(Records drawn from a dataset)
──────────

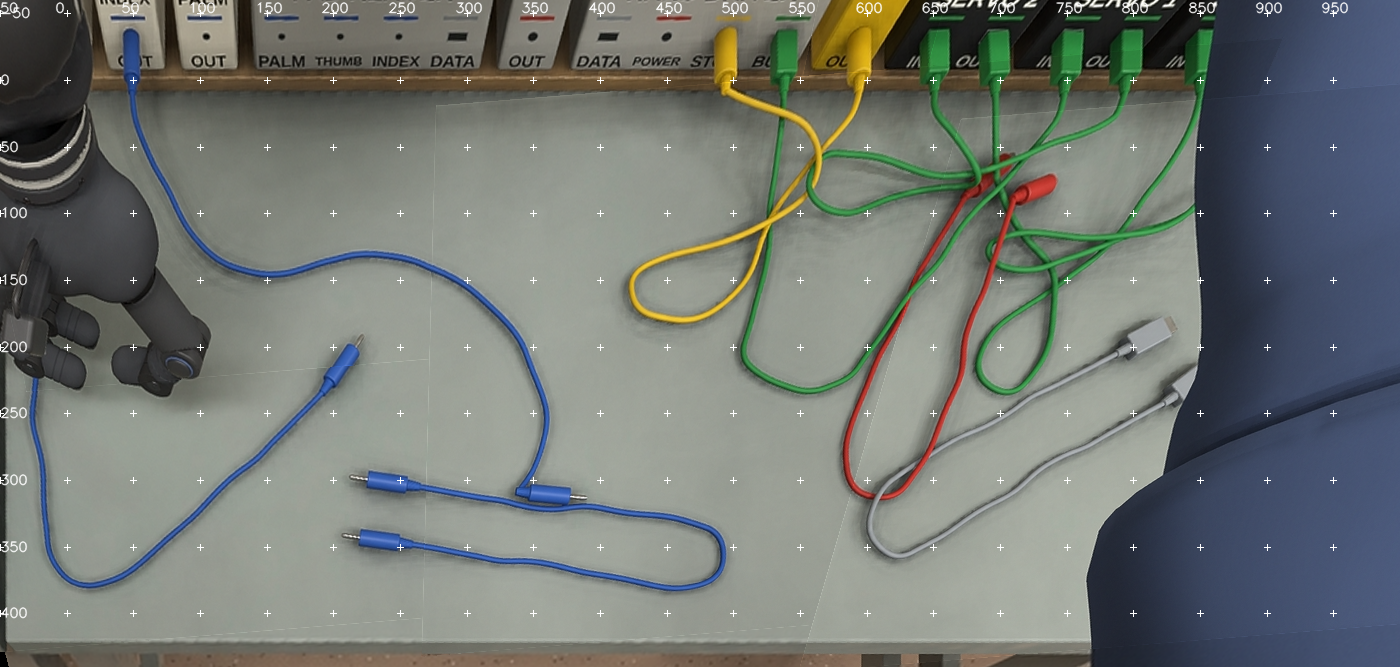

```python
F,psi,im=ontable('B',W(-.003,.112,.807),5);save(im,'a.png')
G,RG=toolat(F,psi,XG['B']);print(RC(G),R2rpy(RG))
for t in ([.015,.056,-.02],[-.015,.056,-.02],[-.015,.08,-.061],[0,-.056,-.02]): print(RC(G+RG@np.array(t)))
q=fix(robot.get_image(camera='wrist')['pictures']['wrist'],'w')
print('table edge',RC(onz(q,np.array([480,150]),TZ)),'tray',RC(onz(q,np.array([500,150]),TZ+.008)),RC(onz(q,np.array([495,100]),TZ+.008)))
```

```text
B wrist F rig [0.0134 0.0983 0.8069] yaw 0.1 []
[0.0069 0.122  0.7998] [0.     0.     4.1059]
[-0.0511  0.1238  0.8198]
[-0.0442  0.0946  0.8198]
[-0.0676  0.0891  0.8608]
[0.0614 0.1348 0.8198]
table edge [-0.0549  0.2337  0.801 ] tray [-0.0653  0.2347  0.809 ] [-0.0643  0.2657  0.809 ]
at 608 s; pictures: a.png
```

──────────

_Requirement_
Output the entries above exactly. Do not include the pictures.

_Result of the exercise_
```python
F,psi,im=ontable('B',W(-.003,.112,.807),5);save(im,'a.png')
G,RG=toolat(F,psi,XG['B']);print(RC(G),R2rpy(RG))
for t in ([.015,.056,-.02],[-.015,.056,-.02],[-.015,.08,-.061],[0,-.056,-.02]): print(RC(G+RG@np.array(t)))
q=fix(robot.get_image(camera='wrist')['pictures']['wrist'],'w')
print('table edge',RC(onz(q,np.array([480,150]),TZ)),'tray',RC(onz(q,np.array([500,150]),TZ+.008)),RC(onz(q,np.array([495,100]),TZ+.008)))
```

```text
B wrist F rig [0.0134 0.0983 0.8069] yaw 0.1 []
[0.0069 0.122  0.7998] [0.     0.     4.1059]
[-0.0511  0.1238  0.8198]
[-0.0442  0.0946  0.8198]
[-0.0676  0.0891  0.8608]
[0.0614 0.1348 0.8198]
table edge [-0.0549  0.2337  0.801 ] tray [-0.0653  0.2347  0.809 ] [-0.0643  0.2657  0.809 ]
at 608 s; pictures: a.png
```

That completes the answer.